最近、インターネット関係のご相談やご依頼が増えています。

あくまで個人的印象ですので、総体的に件数が増えているのかは分かりません。

ただ、平成30年版の総務省発表の統計によると、インターネットの利用率は、13歳~59歳までは各階層で9割を超えており、いわゆる現役世代や13歳以上の未成年にもインターネットが当たり前のように浸透していることが分かります。


最近読んで面白かった「テクノロジー思考」(蛯原健/ダイヤモンド社)という本によると、もはやインターネット産業はGAFA等の一部企業以外にとっては成長産業ではなく、他の多くの産業と同じように成熟したレガシー産業であり、最近はUberやAirbnbのように、広告・コンテンツ産業以外の場所で、既に「インターネットの外」のレースが始まっているとのことです。


今後、更にインターネットというツールを利用して、人と人、人とサービスがつながる場は増えていくと思います。

利便性が向上する反面、新たな問題も生じてくるでしょうし、弁護士の仕事の多くは人と人との接点に生まれるものですので、今後、弁護士にとっても、インターネットの知識は更に重要になるかもしれません。


ちなみに、私がインターネットと「出会った」のは、福岡地検で捜査検事をしていたときでした。

そのころ、「Share」などのファイル共有ソフトによる著作権法違反事件等が続々と立件されており、私も、たまたまその種事案の配点を受けました。

警察からの送致記録を見ると、IPアドレスから犯人を特定する捜査手法が取られており、今では当たり前となりましたが、当時は「こんなやり方があるのか!」と衝撃を受けたのを今でも覚えています(その後、例のパソコン遠隔操作事件等で限界も明らかとなりましたが。)。

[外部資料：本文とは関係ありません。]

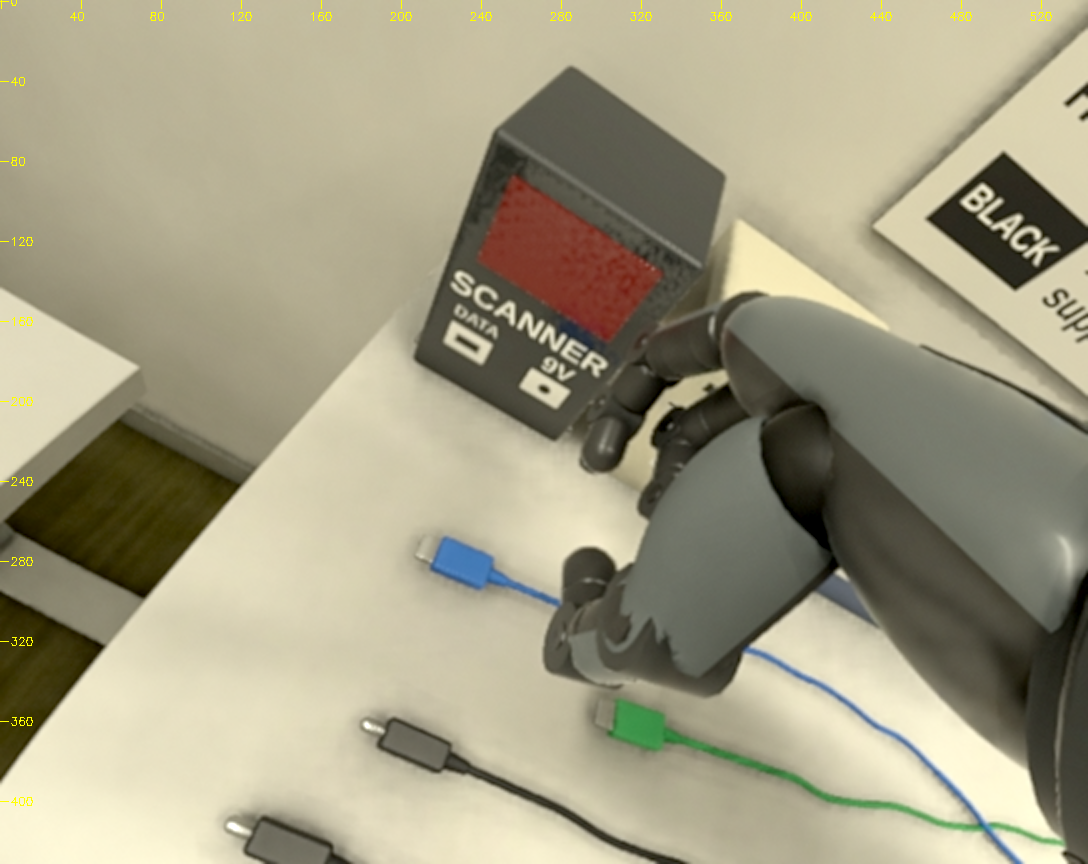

そのとき私が学んだことは、我々の周囲には、証拠としては残っていても、基本的なベースとなる知識がなければ、そこから意味を読み取り理解することができない(場合によっては証拠の存在にすら気付けない)ものが意外と多くあるかもしれないということです。


それから、私は、今後増えるであろうインターネットを利用した犯罪に対応するには、インターネットの基本的な仕組みから理解する必要があると考え、勉強を始めました。将来的にはサイバー犯罪に強い検事になることが目標でしたが、まもなく検事を辞めたため目標未達に終わりました。

ただ、私は、弁護士になってからも、インターネット関係の事案を積極的に取り扱っておりますし、ご依頼頂いた案件を通じて様々な経験を積ませて頂いており、新しい問題にも積極的に取り組んで行きたいと考えております。